Stock traders can use options pricing to sniff out how much an underlying stock might move around the company’s earnings releases—often shake-rattle-and-roll time for stocks.
This peek at options activity can offer an indication of the time frame you may need to act in if you’re interested in taking part in a potential big move for the stock, especially for so-called momentum stocks. Momentum stocks are listings that a trader believes to be in a clear trend—and once the trend is established, it’s seen as likely (but not guaranteed) to continue in that direction. Momentum stocks sometimes move absent any real news, but they can be particularly sensitive at earnings time.
There are a couple of ways to crunch a stock’s potential price-move range immediately leading up to and just after the release of revenue and profit figures each quarter. The first way is to track options trades known as straddles. Of course, an option trader might pull the trigger on the actual straddle if she has an opinion that the stock will make a big move. But, baby steps. For our purposes here, we’re introducing straddles as a way to watch what others are doing. That, in turn, may help you form an opinion about the stock.
Options Observation Deck
With a long straddle, the investor holds a position in both a call and put with the same strike price and expiration date. Straddles might make sense if an investor believes a stock's price will move significantly but is unsure of the direction. That’s an important distinction for stock investors who are simply curious about options activity. The straddle gives an indication of the total move for the stock. We’re talking about a move in either direction—sometimes even both directions following the report if a stock is particularly volatile. Keep in mind that the straddle “indicator” tends to carry better accuracy odds when applied to liquid stocks moving on strong volume.
The straddle pulls in expectations for implied volatility in the stock, and in this case—an earnings release—we’re talking about implied volatility around one event. A thumbnail way of calculating the expected move of a stock is to use approximately 85% of the front-month straddle.

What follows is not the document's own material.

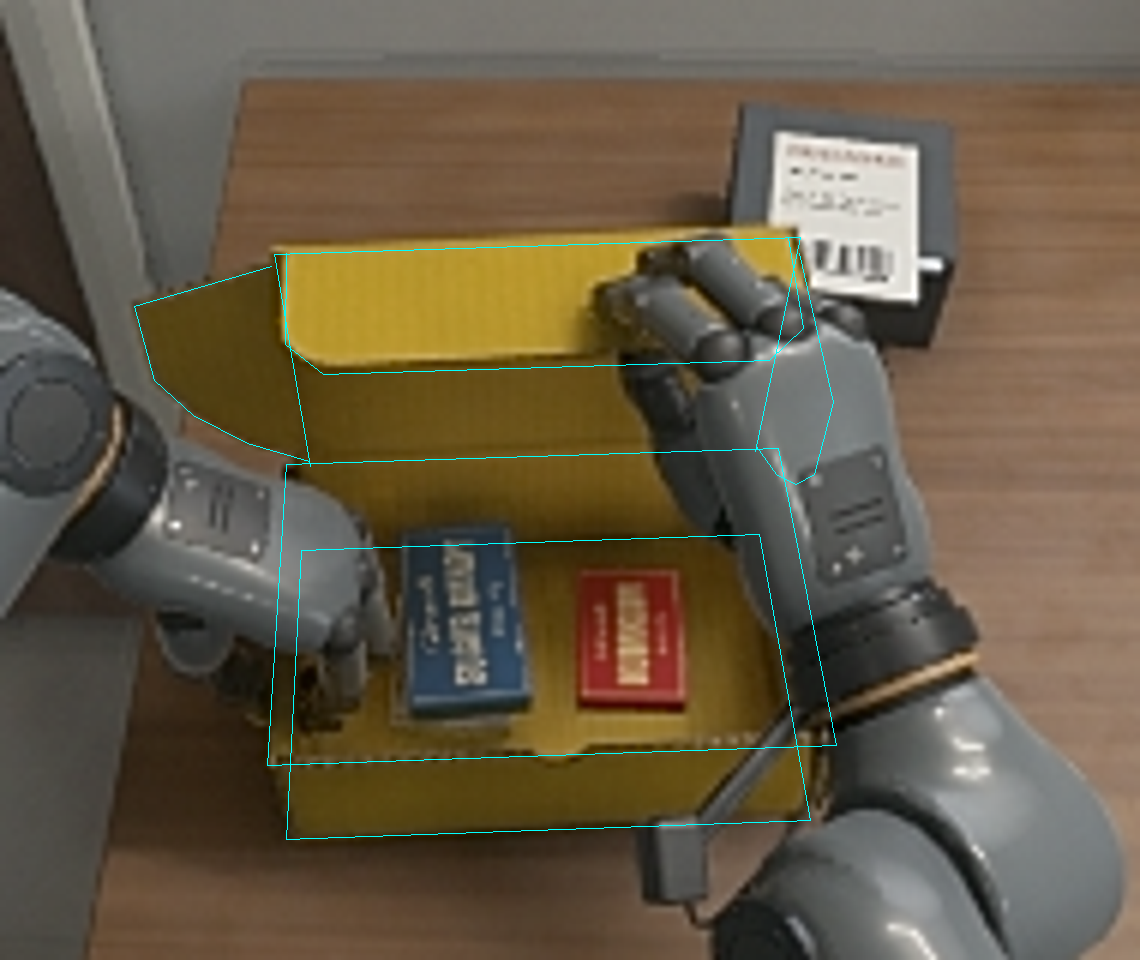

Now, it’s true that time decay (the ratio of change of the option's price to the decrease in time to expiration, also known as theta) will reduce the usefulness of this calculation if your view is stretched much beyond this very short-term earnings window.
Our little 101 class on straddles shows you the long-hand way to crunch the options market position on a given pre-earnings stock. There’s another way. TD Ameritrade’s thinkorswim® platform has a tool that does the mathematical heavy lifting.
Have a look at the Ralph Lauren (RL) May 5 action in figure 1, grabbed from TD Ameritrade’s thinkorswim platform. The stock was trading at $135.95 that day. In this image, the earnings implied move is plus or minus $7.651, or just about 5.6%. That means the “options market” is expecting about a 5.6% move in the underlying shares in either direction.
TD Ameritrade’s Market Maker Move, or MMM*, is essentially the sum of the premium of the ATM puts and calls and is the amount of the move expected up or down from the closing price; it’s accounting for the “extra” volatility that’s likely priced in around this one-off event. MMM is a starting point for your consideration. Any stock chart view that doesn’t include the MMM button means that it’s probable the security is not showing an MMM value at that time.